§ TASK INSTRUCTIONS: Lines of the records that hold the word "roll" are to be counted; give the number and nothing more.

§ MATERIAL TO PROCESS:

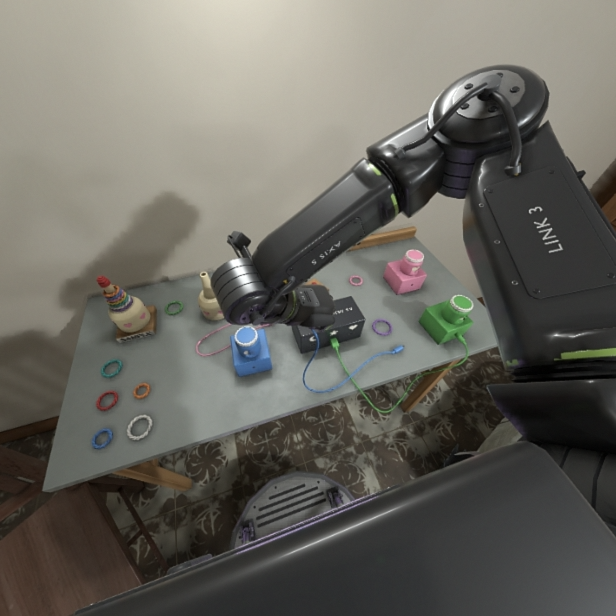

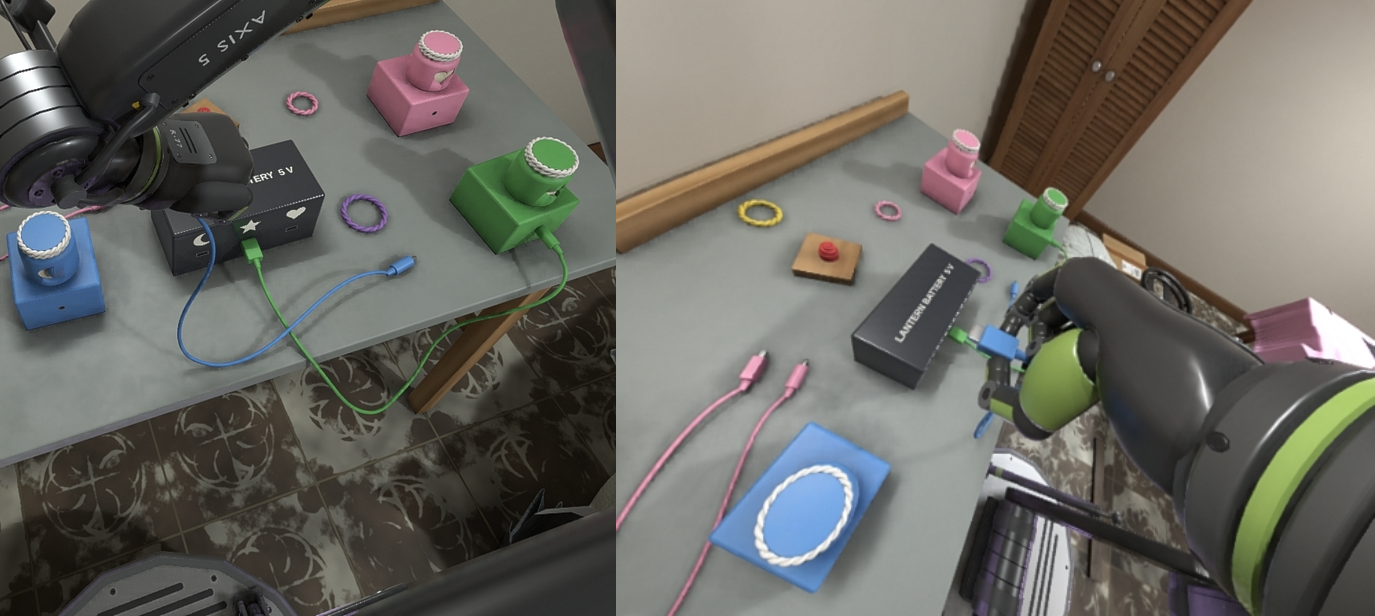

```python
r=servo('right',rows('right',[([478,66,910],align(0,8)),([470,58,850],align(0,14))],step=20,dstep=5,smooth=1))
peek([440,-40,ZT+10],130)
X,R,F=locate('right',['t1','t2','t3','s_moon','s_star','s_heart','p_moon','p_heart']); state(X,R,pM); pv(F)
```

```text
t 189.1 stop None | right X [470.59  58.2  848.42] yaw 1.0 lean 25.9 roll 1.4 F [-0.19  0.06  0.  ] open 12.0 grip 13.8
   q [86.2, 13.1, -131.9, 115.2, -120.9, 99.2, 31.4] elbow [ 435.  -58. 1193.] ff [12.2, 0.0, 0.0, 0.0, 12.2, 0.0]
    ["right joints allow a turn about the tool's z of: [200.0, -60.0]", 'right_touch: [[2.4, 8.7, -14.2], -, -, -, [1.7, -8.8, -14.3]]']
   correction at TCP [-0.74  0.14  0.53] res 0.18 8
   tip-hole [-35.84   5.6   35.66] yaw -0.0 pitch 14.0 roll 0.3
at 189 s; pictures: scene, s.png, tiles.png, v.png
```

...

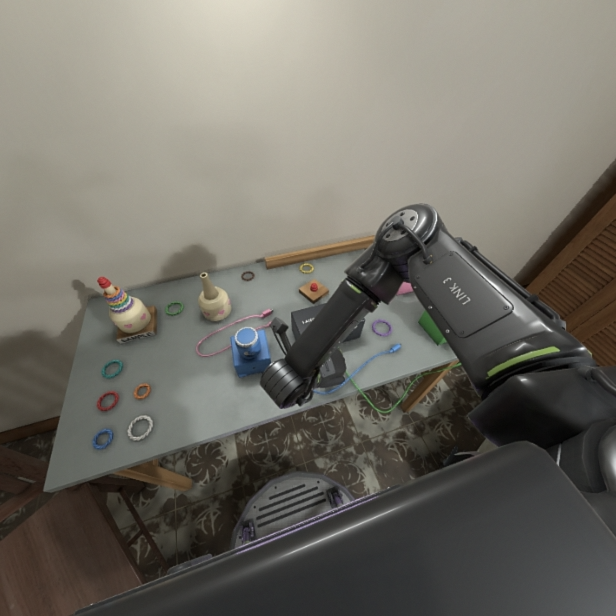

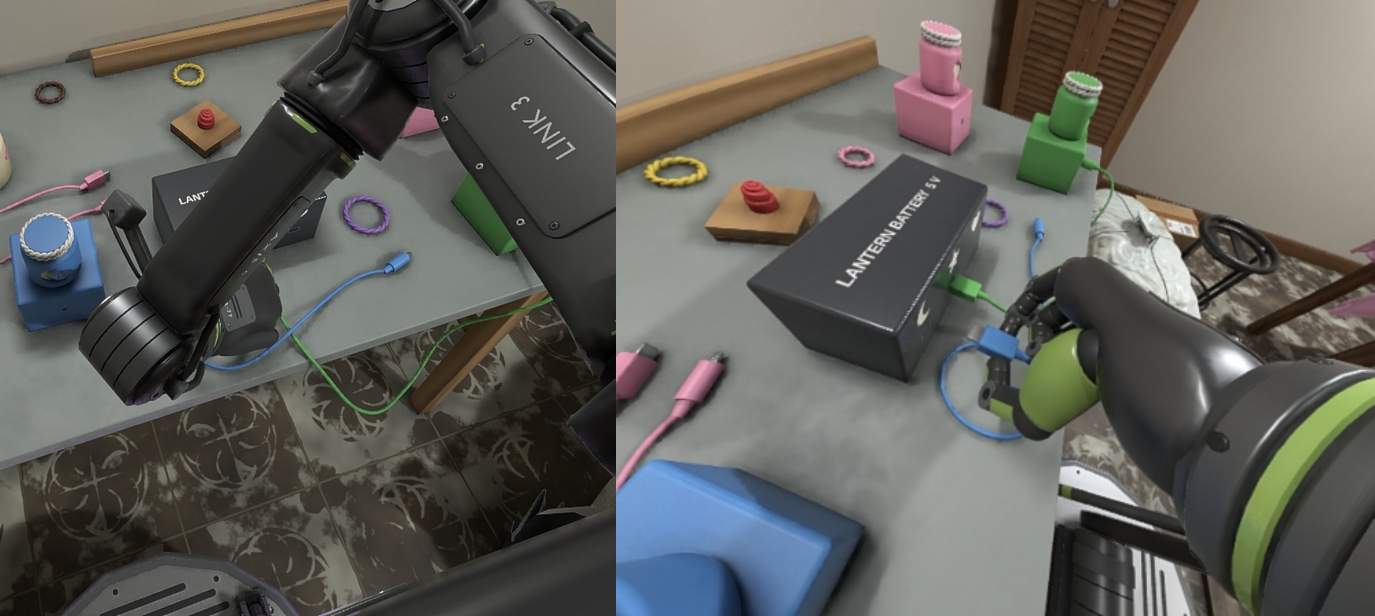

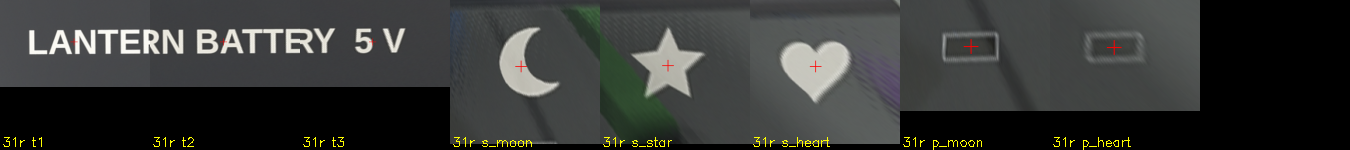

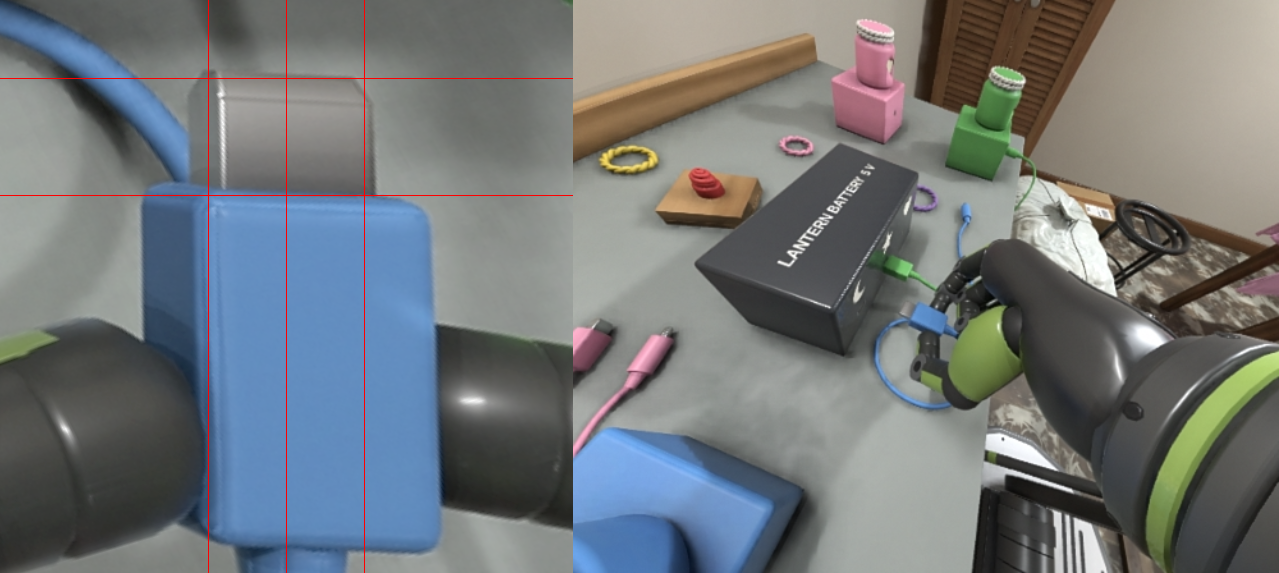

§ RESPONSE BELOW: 2